On 14 June 1840, Simpson, Bird and Legros Sr were fatally shot at a wilderness camp near the Turtle River in the Territory of Iowa (now the U.S. state of North Dakota). According to Bruce and Legros Jr, Simpson had become increasingly anxious and even deranged during the trip, finally accusing Bird and the elder Legros of plotting to kill him. He shot them, and the witnesses fled, returning to the larger party, a portion of which then went to Simpson's encampment. They found Simpson dead of gunshot wounds, his shotgun beside him.

Witness depositions agreed that Simpson shot Bird dead and mortally wounded Legros Sr.

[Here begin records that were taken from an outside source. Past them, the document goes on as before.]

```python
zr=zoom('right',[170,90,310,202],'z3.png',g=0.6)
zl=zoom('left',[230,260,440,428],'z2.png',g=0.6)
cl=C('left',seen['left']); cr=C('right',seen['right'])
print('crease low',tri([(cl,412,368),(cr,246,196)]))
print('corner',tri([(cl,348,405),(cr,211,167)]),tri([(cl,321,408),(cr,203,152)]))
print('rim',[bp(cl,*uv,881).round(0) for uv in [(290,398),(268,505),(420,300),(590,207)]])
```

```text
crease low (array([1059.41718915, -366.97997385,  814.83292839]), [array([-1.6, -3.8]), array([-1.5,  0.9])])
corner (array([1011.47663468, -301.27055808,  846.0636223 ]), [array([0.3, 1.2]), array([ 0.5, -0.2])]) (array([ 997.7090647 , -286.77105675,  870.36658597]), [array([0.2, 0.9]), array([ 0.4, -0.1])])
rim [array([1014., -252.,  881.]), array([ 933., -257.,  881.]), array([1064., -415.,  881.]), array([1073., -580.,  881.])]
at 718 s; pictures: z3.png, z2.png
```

Bruce and Legros Jr then fled to the main party. When the posse reached the site, they found Legros Sr dead but Simpson still alive. Five minutes later Simpson was dead. All involved said that the wound was self-inflicted. The investigation that was conducted by U.S. territorial authorities was based on witness depositions submitted in various locations. The authorities ruled the deaths a case of murder–suicide.

Bruce's deposition claimed that Simpson told him he killed the two men because they intended to "murder him on that night for his papers." Those papers were later sent to his cousin, Sir George Simpson. Three years later, when Sir George sent the papers to Simpson's younger brother Alexander, the diary and all correspondence between Sir George and Thomas were missing. What the missing papers may have contained remains unknown.

In the meantime, after Simpson's death, the HBC's directors in London had sent permission for him to continue with his explorations. He had also been awarded the Royal Geographical Society's Founder's Medal, and the British government had announced its intention of granting him a pension of £100 a year. Instead, being accused of murder and suicide, and being disgraced in the eyes of the church, Simpson was buried in an unmarked grave in Canada.

=== Continuing controversy ===
In 1845, Alexander published The Life and Times of Thomas Simpson, in which he examined the possibility that Simpson's travelling companions had planned to steal his notes and maps, which they could have sold to the HBC's American rivals, and that Simpson was a victim of homicide.

A number of scholars have studied the evidence in Simpson's death without reaching a conclusion. The three main competing views of the case have been: the official finding, that a deranged Simpson murdered two of his companions and then killed himself; the conspiracy theory, that Simpson's companions murdered him, perhaps for his papers, and then covered up the crime; and the shootout theory, that Simpson attacked his companions, killing two, but was then shot by the others, who invented the suicide story because they feared Simpson's prominence might lead to charges against them.

Famed explorer and historian Vilhjalmur Stefansson included the Simpson case in his 1938 book Unsolved Mysteries of the Arctic. He found the official story, based on witnesses' depositions, to be unconvincing though not impossible. Stefansson and other historians have noted that the official investigation was far from thorough, perhaps because of the remote location of the deaths.